The client is a constant source of inspiration. Always keep Pumza in the room.
Debate: Microfinance institutions will be the primary provider for excluded groups
The Symposium debate pitched microfinance institutions against tech companies proposing that microfinance institutions (MFIs) are best positioned to be the primary provider of financial products and services for excluded groups.
After an energetic opening from moderator Khalil Shariff, CEO of the Aga Khan Foundation, the audience voted on the proposition. In this initial audience vote, most attendees believed that MFIs would not be the primary service providers to reach excluded groups.
For
BRAC’s Director of Microfinance Shameran Abed and IFC’s David Crush led the argument for the ‘for’ team, by outlining four reasons MFIs would succeed.
- MFIs are already focused exclusively on poor clients.
- This focus provides a key advantage in understanding and serving this segment.
- MFIs are trusted by poor communities.
- MFIs are innovative, they have evolved beyond microcredit and offer a full suite of services. This will keep them relevant in a digitally-enabled world.
Crush said that the poor need social capital and financial literacy, and MFIs will provide that for them. He also delivered one of the most memorable lines from the lively debate, “If you throw enough digital spaghetti at the wall, some of it will stick.”
Against
Umati Capital’s Munyutu Waigi and KCB Bank Kenya’s Samuel Makome argued that microfinance institutions have not reached scale and only reach a fraction of clients at the base of the pyramid.
Makome also argued that customers need convenience, access and speed, and a high-touch, low-tech solution to meet those needs. He criticized microfinance institutions for being too “inward looking.”
At the close of the debate the ‘for’ team prevailed, with the majority of the audience agreeing that MFIs will be the primary provider meeting the financial service needs and expectations of excluded groups in a digitally-enabled world. Both teams agreed that microfinance institutions and tech companies should work together to better reach and serve excluded groups.
The Clients at the Centre Prize
The MasterCard Foundation’s first Clients at the Centre Prize was decided and announced at the 2015 Symposium.
The US$150,000 prize is awarded to an organization working in financial inclusion in developing countries that best ensures client needs are central to business strategy.
More than 125 organizations in 40 countries applied and were judged on the following criteria:
- A client-centric focus
- Evidence of success
- Long-term impact, sustainability and scalability
- Novelty in designing client-centric products or services
- An understanding of market and context
Symposium attendees heard pitches from BIMA Mobile’s Mathilda Strom, Buusaa Gonofaa Microfinance Share Company’s Teshome Dayesso, and Pesatransact’s Frederik Ejikman. The audience voted on the most client-centric organization based on the finalist pitch, awarding the Clients at the Centre prize to BIMA Mobile.

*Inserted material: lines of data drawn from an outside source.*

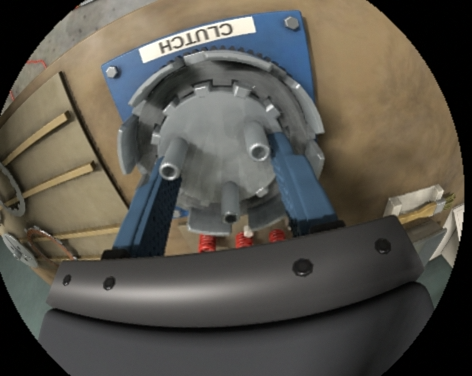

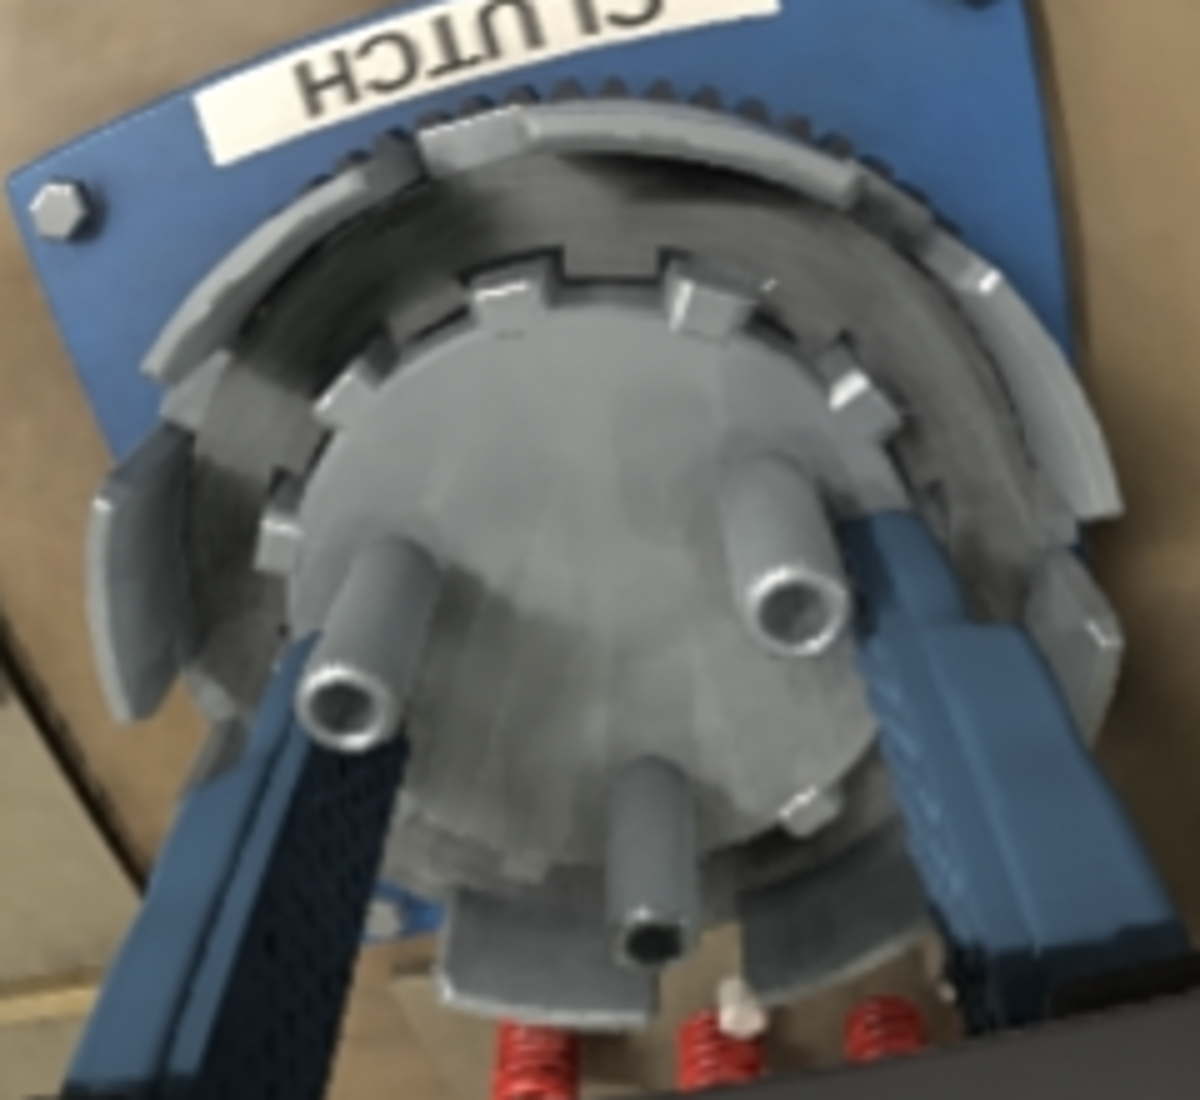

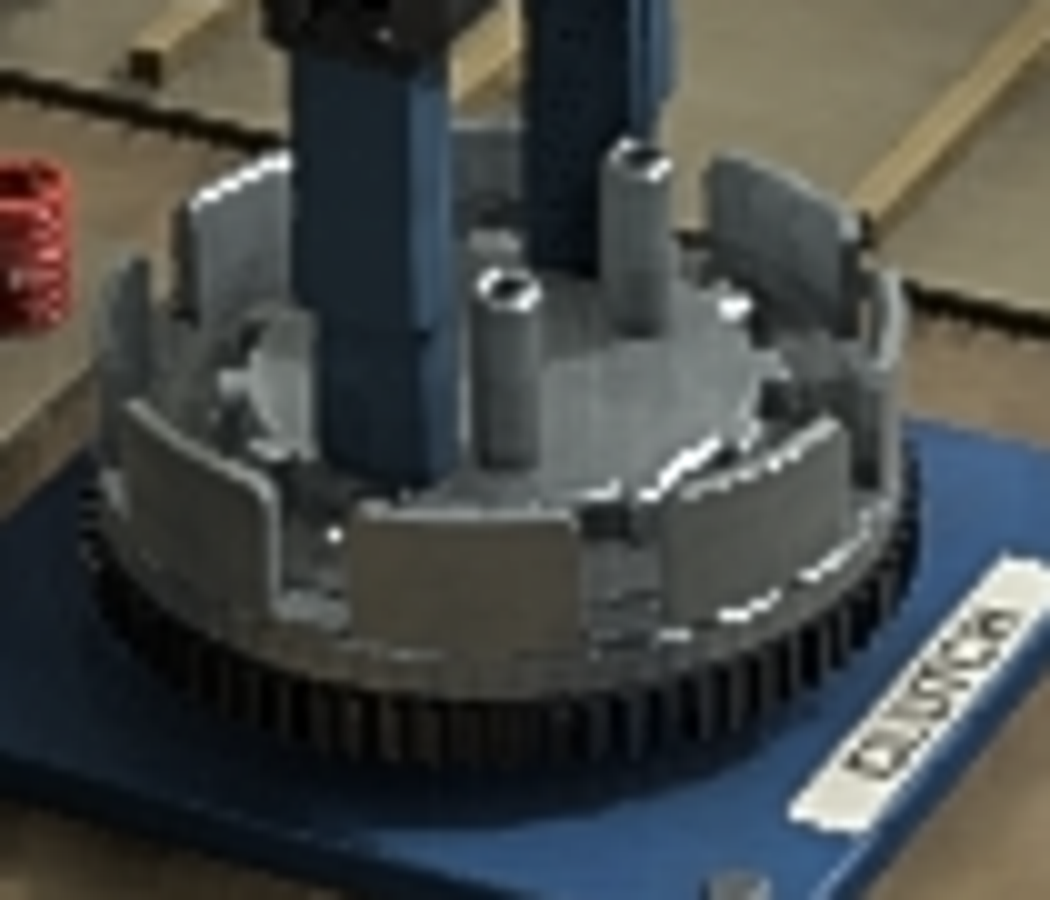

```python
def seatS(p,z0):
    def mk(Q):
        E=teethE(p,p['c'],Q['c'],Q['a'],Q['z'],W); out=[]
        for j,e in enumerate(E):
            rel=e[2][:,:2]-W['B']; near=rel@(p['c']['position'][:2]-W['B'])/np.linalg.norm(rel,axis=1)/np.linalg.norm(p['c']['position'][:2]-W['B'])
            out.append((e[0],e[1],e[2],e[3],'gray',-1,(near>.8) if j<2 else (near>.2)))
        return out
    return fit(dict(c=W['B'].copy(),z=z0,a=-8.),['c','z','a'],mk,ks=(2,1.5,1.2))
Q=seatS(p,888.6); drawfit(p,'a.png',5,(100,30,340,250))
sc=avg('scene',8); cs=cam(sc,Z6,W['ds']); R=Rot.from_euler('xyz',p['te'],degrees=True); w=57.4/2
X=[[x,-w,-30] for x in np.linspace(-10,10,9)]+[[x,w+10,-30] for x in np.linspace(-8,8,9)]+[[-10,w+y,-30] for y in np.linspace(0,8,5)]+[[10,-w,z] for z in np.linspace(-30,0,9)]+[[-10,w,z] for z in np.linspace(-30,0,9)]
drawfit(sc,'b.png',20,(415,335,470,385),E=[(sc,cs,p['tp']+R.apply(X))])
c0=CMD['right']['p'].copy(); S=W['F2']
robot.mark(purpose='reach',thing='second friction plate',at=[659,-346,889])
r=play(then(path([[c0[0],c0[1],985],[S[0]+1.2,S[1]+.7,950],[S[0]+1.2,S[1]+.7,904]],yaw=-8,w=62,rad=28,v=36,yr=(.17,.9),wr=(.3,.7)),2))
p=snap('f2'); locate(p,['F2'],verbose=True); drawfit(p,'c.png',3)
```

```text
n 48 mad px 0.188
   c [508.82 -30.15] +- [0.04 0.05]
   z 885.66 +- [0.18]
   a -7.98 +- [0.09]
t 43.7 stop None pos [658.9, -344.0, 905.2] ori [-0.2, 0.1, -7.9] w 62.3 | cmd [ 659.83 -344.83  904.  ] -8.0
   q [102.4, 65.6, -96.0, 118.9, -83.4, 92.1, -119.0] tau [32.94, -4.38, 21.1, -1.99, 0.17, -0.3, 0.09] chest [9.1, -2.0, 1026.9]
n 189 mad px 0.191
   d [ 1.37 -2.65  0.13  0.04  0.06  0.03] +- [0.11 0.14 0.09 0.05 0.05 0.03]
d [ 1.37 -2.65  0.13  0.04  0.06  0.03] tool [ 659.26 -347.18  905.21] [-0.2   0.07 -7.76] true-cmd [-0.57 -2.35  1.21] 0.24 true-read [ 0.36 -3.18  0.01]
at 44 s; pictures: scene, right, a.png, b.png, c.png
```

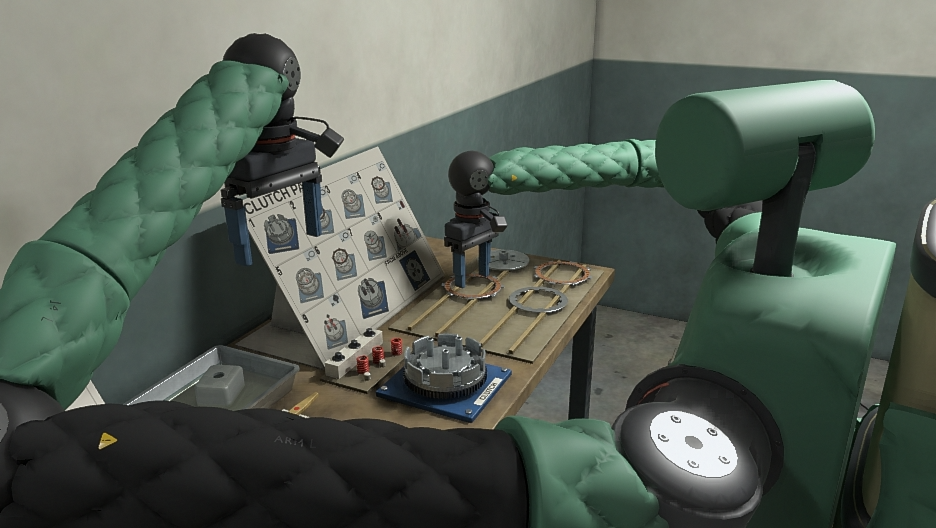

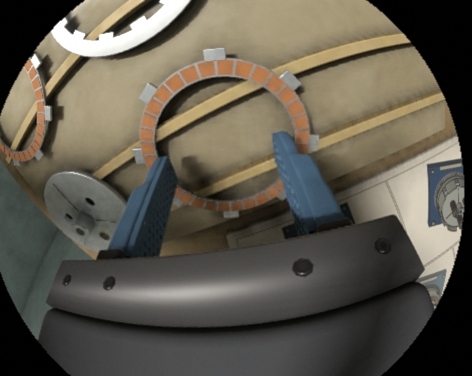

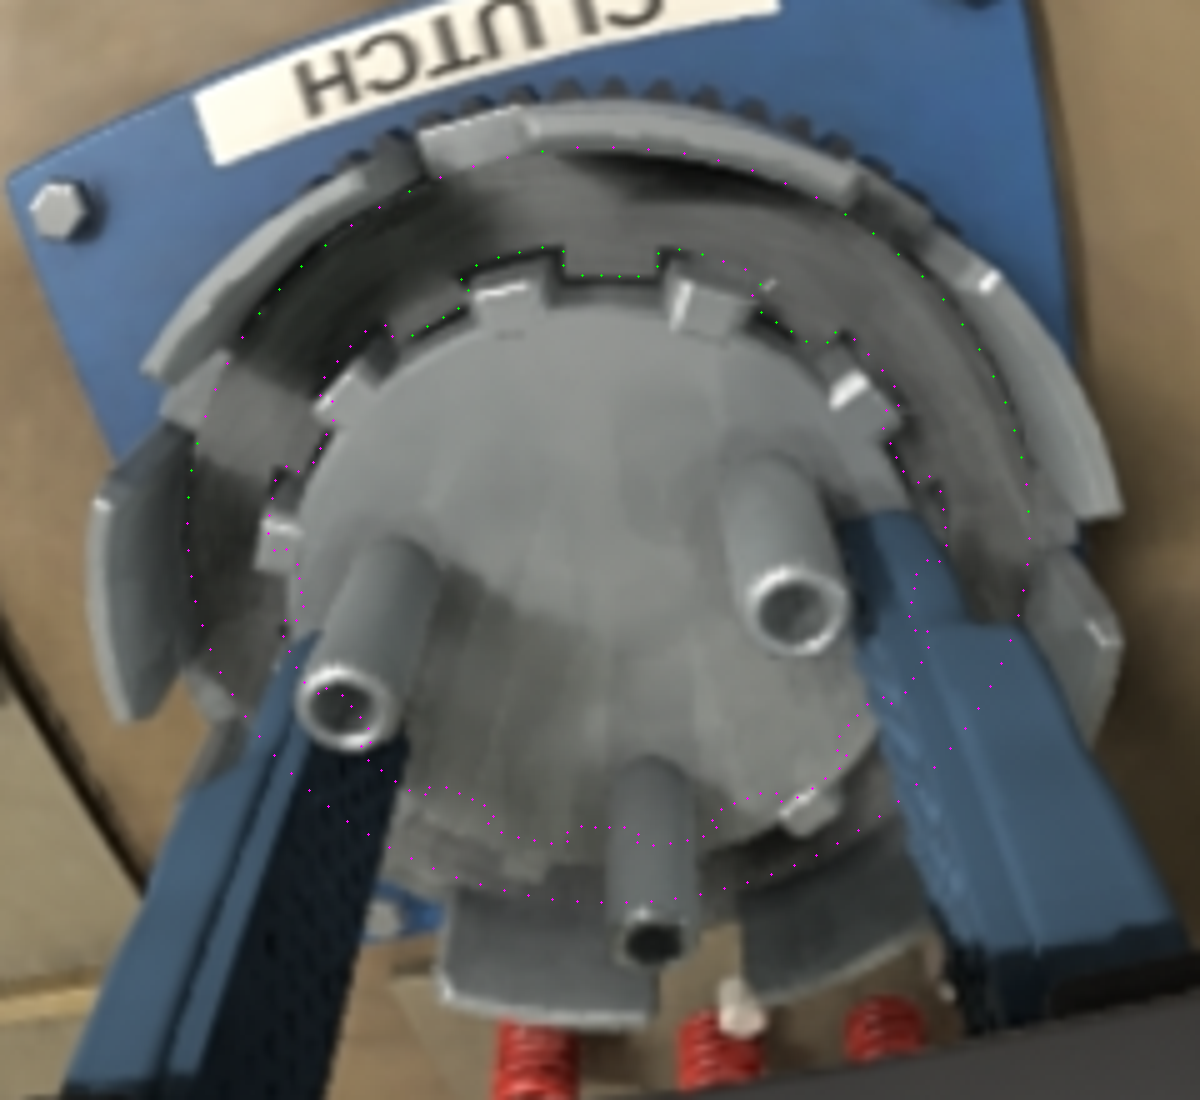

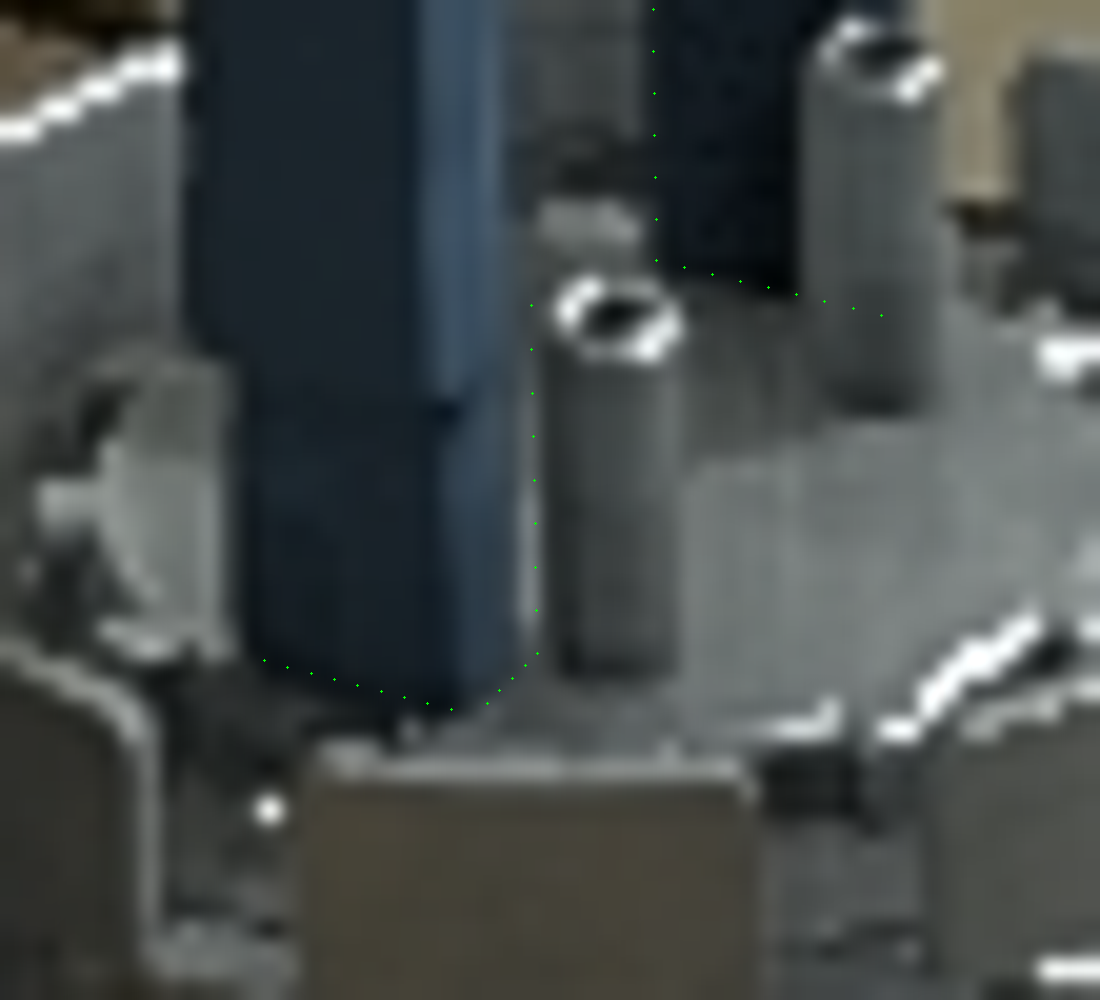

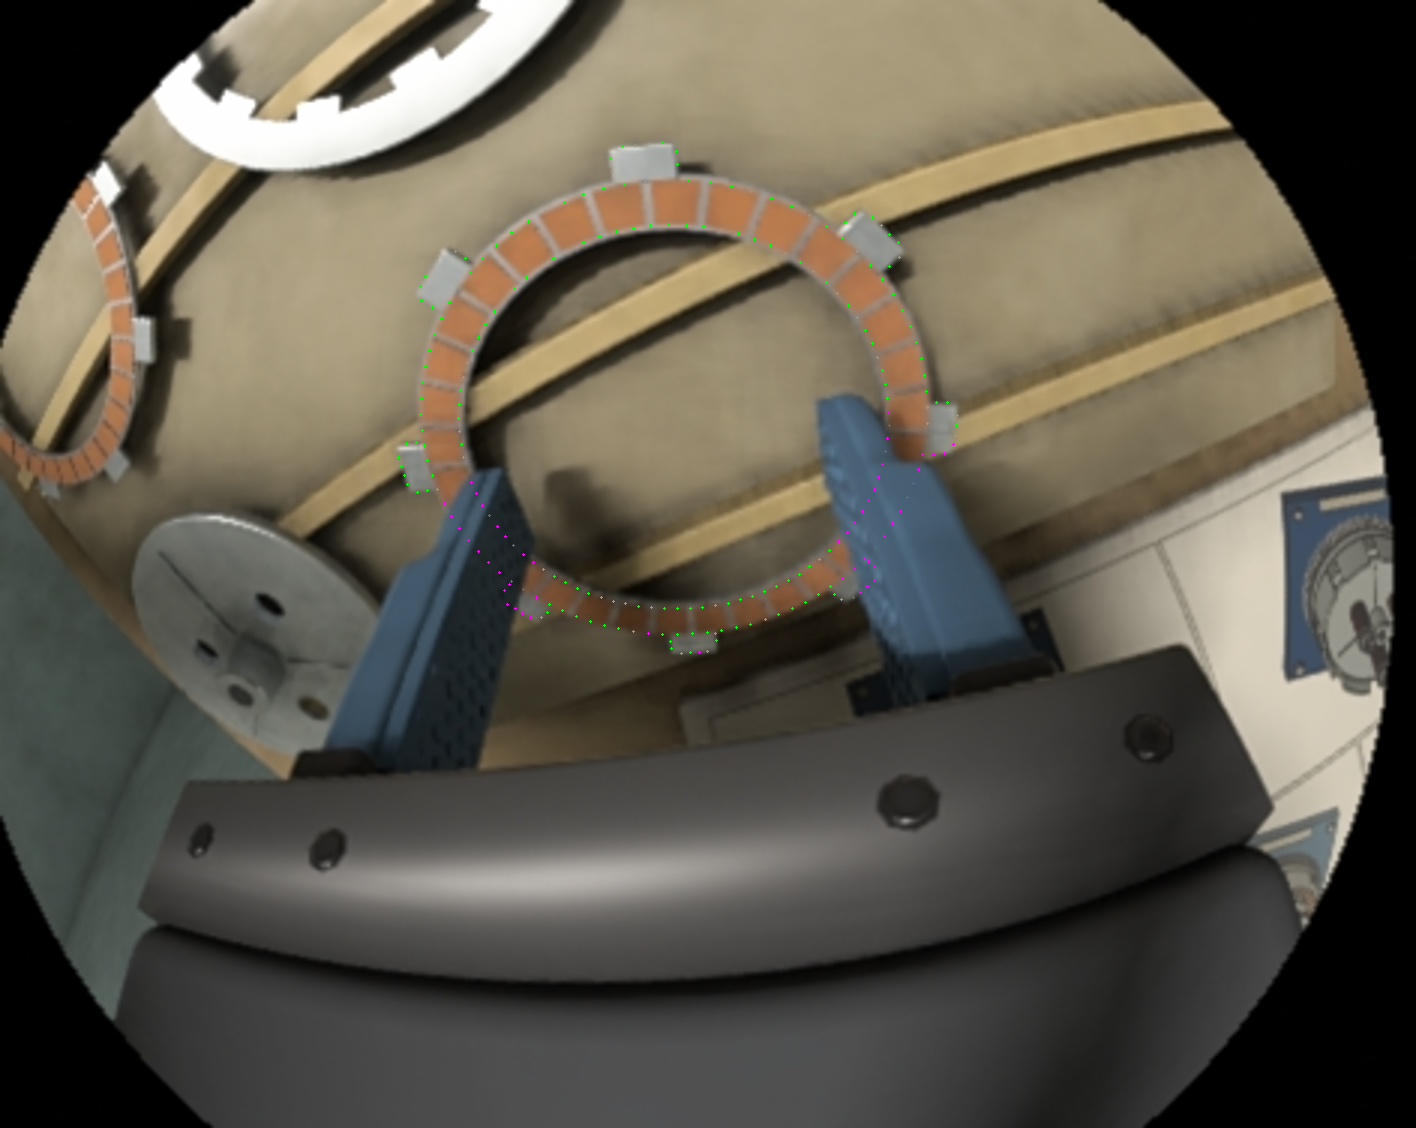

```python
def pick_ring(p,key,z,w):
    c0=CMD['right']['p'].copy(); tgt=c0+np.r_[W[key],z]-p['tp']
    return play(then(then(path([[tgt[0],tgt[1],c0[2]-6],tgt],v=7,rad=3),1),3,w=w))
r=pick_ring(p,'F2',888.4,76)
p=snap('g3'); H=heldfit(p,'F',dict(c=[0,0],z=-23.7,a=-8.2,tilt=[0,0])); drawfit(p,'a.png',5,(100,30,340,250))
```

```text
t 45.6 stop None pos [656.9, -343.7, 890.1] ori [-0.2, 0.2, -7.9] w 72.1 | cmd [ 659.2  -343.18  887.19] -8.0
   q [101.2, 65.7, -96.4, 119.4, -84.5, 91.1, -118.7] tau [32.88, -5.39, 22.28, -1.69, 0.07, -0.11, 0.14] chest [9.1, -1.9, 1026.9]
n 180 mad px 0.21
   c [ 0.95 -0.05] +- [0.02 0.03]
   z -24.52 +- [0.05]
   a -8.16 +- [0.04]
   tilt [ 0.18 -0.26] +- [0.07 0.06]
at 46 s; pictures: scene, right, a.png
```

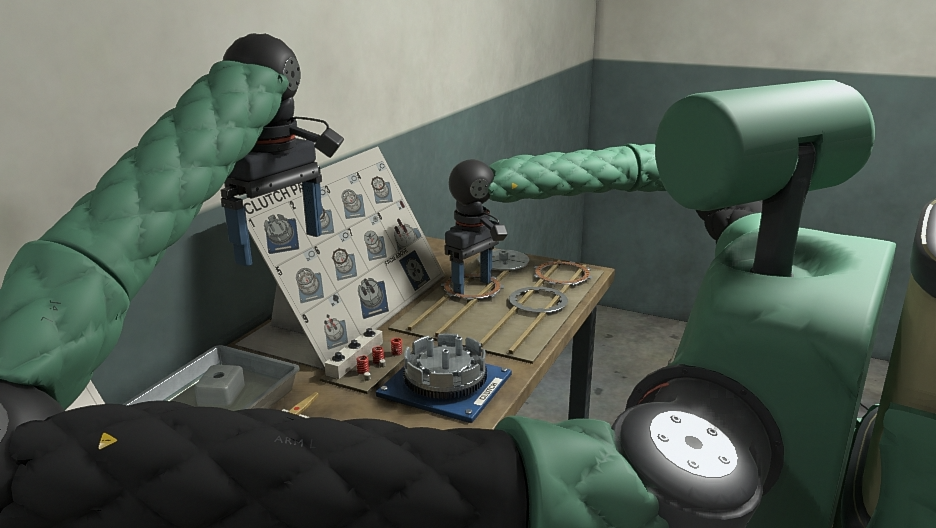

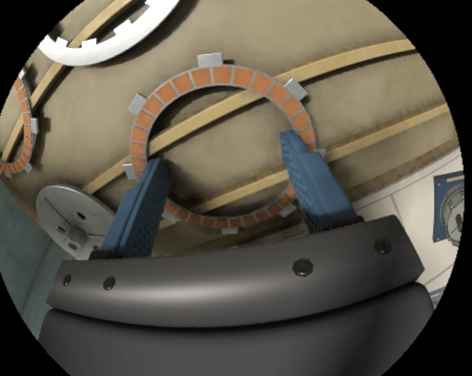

The prize recognized the company’s innovative work in providing mobile-delivered micro-insurance and health services to 20 million customers in 14 emerging markets.
Looking Forward
At the Foundation, our Financial Inclusion projects expand access to financial services for people living in poverty, particularly those living in rural and remote areas. The MasterCard Foundation Symposium on Financial Inclusion brings together global leaders in the field to hear about best practices, to advocate for client-centric practices and to share lessons learned. We look forward to the 2016 Symposium where we will deepen the understanding of the client experience and continue to put Clients at the Centre of our work.